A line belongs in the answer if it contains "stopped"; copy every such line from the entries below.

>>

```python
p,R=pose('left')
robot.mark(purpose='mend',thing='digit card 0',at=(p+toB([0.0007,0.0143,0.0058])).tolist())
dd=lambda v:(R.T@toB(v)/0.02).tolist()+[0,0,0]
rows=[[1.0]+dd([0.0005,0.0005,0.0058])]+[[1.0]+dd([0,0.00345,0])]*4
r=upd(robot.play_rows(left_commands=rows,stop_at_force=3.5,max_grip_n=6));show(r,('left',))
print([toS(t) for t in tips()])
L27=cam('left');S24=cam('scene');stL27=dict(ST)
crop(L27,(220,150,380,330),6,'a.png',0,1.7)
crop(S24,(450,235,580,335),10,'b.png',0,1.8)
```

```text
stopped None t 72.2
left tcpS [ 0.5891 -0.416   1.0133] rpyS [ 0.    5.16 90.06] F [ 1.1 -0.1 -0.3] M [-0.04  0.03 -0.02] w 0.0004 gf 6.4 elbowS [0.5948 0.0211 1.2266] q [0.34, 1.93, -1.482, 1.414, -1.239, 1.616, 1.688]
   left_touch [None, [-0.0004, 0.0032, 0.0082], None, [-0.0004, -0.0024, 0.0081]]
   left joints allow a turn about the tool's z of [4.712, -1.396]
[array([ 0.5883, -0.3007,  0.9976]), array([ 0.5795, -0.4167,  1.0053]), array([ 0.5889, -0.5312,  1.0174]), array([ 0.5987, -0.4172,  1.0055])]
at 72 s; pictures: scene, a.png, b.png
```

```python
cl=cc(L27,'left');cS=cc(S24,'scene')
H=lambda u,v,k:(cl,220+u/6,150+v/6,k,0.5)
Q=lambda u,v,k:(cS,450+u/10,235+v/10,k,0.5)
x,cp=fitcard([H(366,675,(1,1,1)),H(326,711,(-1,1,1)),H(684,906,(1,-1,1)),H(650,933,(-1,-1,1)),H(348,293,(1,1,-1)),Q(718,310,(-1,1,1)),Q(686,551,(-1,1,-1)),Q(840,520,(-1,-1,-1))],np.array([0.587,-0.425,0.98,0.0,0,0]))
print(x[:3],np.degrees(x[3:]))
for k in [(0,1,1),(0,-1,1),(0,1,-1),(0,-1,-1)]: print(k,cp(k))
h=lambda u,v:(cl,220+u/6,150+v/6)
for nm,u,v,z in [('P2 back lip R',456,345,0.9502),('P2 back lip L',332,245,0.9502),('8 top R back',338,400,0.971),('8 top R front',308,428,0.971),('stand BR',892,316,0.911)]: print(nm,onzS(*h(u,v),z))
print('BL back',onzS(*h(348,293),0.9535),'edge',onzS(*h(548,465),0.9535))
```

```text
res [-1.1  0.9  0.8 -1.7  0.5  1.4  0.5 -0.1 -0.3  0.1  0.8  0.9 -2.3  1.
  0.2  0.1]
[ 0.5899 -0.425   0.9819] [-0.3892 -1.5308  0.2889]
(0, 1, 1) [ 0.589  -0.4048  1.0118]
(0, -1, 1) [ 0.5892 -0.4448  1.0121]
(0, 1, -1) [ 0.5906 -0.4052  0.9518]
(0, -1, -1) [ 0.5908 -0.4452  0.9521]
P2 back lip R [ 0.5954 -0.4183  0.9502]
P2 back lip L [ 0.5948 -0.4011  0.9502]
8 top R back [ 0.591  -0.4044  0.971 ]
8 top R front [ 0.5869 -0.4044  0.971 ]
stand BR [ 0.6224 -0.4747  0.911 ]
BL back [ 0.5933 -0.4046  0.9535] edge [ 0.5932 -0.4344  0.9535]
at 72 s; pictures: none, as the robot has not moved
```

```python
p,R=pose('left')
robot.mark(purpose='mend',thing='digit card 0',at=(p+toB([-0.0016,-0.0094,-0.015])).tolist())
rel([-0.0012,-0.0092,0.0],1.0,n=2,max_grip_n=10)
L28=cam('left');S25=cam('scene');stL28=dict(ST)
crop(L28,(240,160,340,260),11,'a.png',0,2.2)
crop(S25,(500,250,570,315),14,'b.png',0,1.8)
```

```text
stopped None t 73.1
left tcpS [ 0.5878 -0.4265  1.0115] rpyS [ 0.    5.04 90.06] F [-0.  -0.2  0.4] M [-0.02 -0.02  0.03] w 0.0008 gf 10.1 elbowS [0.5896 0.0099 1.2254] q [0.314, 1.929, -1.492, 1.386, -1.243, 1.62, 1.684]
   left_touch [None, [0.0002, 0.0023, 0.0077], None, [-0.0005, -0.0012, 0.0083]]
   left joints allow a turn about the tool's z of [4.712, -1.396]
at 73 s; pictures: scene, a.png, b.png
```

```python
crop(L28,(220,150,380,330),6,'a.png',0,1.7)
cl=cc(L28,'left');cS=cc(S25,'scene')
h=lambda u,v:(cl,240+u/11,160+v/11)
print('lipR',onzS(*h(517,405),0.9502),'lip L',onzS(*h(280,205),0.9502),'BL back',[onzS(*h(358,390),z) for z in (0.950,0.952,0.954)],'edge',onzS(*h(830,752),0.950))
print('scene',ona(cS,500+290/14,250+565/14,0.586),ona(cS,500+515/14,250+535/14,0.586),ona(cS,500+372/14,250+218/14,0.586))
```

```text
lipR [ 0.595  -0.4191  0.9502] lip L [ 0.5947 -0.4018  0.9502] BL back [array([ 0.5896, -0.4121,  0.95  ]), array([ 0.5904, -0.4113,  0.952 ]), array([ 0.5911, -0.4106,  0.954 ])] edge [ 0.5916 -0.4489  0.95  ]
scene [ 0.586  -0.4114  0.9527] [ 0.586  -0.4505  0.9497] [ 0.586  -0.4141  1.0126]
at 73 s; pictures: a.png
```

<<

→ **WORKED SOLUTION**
stopped None t 72.2
stopped None t 73.1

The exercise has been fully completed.